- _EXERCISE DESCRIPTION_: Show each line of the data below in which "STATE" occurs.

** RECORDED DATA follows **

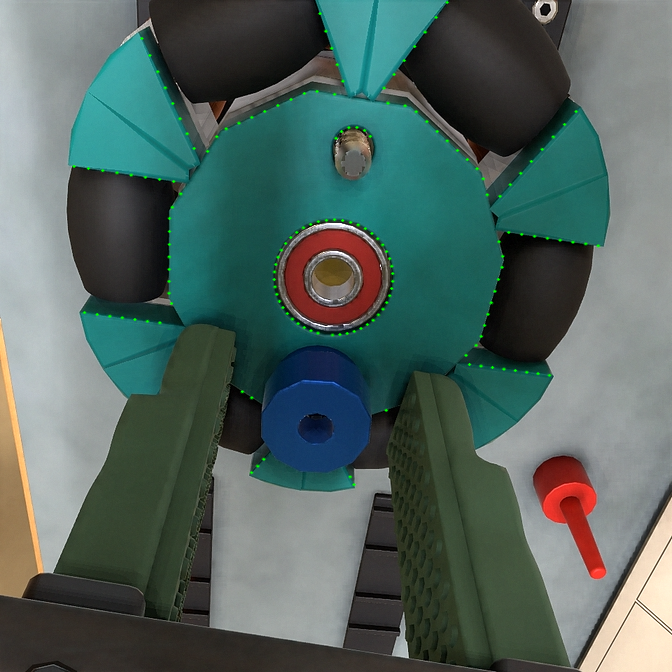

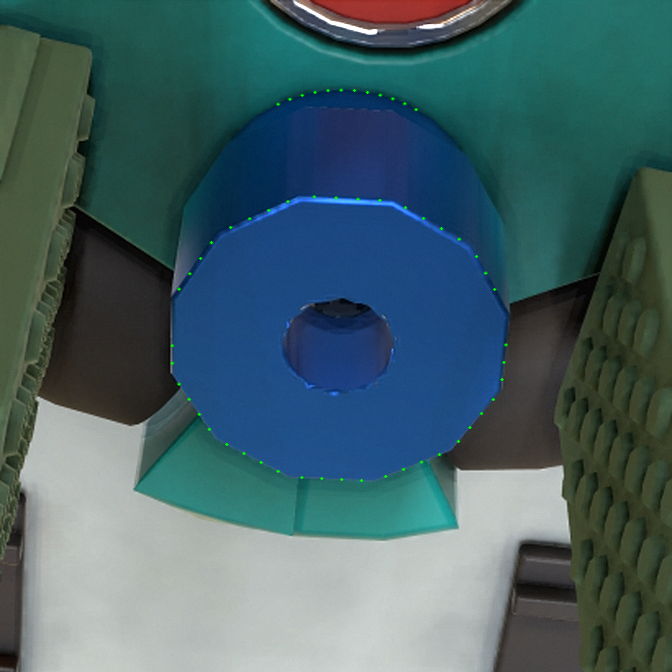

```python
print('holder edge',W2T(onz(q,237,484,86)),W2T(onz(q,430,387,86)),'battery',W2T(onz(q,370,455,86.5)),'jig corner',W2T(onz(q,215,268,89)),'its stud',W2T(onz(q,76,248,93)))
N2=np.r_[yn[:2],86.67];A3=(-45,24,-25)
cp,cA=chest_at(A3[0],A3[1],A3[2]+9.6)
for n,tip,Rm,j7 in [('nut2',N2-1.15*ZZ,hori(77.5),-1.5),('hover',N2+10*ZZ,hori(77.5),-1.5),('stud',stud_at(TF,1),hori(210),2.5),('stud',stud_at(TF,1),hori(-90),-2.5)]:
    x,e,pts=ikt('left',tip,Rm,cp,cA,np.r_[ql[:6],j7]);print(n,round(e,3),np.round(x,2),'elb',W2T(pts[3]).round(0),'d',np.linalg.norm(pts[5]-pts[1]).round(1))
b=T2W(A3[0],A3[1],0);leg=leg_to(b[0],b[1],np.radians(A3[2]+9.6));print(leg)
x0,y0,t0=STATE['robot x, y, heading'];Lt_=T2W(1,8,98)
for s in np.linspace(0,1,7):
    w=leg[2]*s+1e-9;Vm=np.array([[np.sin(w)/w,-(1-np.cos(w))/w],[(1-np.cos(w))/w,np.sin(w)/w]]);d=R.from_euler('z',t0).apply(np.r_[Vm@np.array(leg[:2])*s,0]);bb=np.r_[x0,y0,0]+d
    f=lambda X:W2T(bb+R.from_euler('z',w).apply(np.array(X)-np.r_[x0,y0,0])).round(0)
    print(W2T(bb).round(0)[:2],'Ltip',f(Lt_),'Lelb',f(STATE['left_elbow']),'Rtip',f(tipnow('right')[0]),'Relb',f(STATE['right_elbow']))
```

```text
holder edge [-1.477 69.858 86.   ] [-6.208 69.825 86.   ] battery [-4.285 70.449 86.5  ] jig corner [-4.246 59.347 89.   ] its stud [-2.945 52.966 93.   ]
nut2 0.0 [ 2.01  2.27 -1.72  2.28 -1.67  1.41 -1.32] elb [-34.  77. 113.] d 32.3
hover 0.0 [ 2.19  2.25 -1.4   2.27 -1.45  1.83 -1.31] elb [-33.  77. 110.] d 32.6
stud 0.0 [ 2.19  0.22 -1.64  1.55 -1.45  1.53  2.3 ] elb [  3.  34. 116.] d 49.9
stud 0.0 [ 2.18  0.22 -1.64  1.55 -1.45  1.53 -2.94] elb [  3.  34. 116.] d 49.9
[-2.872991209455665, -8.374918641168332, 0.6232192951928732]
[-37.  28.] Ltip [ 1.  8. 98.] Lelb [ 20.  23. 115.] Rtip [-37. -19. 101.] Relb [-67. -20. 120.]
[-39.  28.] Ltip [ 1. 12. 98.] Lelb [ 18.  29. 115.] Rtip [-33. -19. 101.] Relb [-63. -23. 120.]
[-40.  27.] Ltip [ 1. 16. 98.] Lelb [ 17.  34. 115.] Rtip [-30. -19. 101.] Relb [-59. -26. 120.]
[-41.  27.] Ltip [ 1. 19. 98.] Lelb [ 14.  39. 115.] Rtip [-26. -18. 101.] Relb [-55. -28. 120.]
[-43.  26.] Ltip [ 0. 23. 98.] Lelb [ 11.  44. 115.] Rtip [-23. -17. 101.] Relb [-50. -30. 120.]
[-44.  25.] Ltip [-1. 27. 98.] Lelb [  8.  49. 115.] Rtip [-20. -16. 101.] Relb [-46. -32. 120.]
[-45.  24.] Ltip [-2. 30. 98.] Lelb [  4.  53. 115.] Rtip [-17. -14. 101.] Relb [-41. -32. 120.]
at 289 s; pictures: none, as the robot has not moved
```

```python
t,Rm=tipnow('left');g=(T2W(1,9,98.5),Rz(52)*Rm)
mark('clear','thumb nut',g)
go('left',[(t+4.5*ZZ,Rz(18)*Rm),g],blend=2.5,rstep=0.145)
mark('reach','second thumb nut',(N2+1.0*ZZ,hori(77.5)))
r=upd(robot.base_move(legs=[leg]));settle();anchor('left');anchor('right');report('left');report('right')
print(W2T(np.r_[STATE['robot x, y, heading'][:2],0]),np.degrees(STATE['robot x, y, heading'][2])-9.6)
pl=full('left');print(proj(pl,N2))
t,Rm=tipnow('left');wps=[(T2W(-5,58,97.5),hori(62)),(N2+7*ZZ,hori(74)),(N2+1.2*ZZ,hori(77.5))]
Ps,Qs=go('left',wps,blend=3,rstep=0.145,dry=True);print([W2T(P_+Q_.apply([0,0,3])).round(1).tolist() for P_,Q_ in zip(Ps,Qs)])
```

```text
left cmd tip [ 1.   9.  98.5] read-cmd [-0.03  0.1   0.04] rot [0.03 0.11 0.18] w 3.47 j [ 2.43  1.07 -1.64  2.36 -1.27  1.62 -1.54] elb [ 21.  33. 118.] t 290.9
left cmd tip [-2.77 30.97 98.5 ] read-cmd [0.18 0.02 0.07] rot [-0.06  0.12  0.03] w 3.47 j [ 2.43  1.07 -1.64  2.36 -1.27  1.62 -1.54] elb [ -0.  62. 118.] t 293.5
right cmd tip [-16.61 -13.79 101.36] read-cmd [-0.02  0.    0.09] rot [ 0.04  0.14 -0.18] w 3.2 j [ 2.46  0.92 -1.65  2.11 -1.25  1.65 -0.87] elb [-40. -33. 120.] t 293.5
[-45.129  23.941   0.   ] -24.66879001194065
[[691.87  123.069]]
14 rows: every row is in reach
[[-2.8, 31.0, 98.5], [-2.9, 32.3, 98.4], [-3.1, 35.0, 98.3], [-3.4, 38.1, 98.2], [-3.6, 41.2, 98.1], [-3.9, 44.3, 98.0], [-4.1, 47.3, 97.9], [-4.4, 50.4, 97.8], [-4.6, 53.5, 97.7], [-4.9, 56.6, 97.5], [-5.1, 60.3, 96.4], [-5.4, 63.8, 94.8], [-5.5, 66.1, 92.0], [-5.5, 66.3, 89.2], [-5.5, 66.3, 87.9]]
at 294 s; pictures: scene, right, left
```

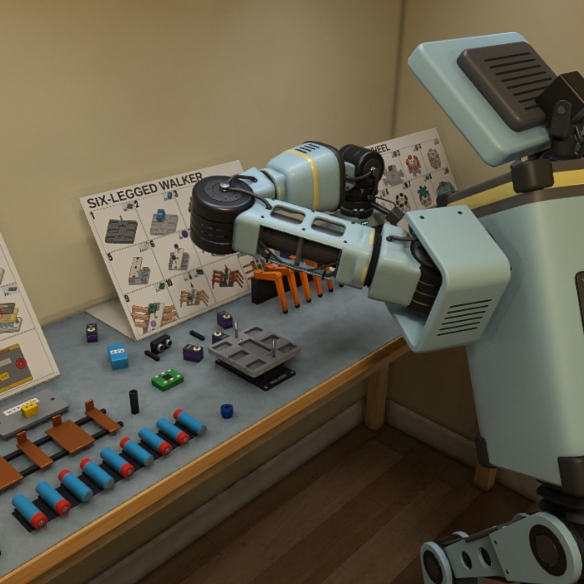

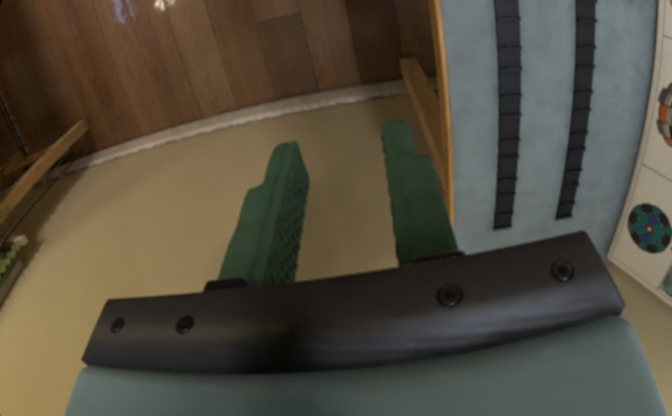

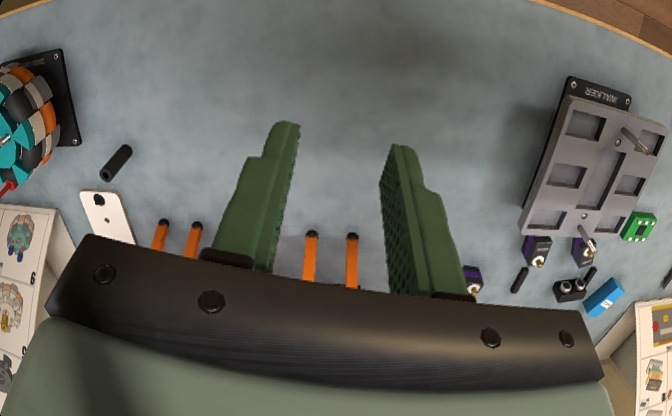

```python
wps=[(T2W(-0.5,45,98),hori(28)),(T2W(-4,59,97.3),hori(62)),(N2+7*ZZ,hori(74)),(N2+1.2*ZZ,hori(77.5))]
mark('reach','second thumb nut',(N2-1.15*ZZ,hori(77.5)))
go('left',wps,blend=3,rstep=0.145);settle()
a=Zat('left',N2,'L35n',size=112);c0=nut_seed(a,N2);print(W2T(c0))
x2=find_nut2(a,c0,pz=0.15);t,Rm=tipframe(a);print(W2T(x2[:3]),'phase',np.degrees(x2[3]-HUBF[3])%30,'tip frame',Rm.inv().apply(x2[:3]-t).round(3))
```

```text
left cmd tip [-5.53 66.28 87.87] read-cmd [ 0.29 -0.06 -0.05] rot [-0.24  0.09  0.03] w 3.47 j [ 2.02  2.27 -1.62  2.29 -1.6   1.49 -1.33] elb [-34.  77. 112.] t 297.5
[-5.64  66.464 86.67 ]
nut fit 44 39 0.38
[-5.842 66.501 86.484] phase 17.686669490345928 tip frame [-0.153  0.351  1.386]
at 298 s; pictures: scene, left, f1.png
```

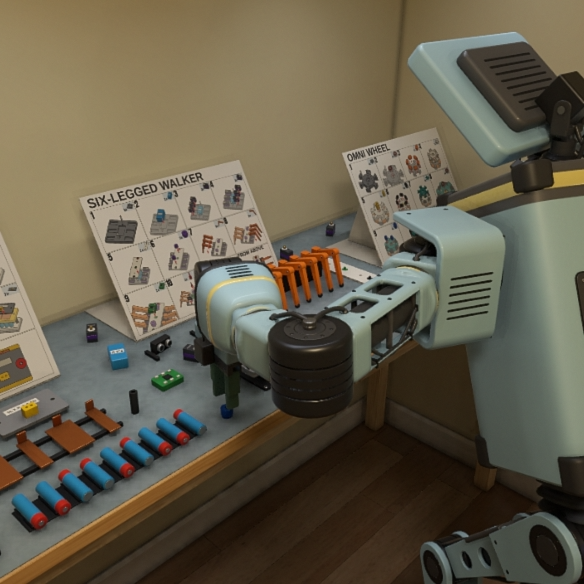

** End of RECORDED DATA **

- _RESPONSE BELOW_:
x0,y0,t0=STATE['robot x, y, heading'];Lt_=T2W(1,8,98)
    print(W2T(bb).round(0)[:2],'Ltip',f(Lt_),'Lelb',f(STATE['left_elbow']),'Rtip',f(tipnow('right')[0]),'Relb',f(STATE['right_elbow']))
print(W2T(np.r_[STATE['robot x, y, heading'][:2],0]),np.degrees(STATE['robot x, y, heading'][2])-9.6)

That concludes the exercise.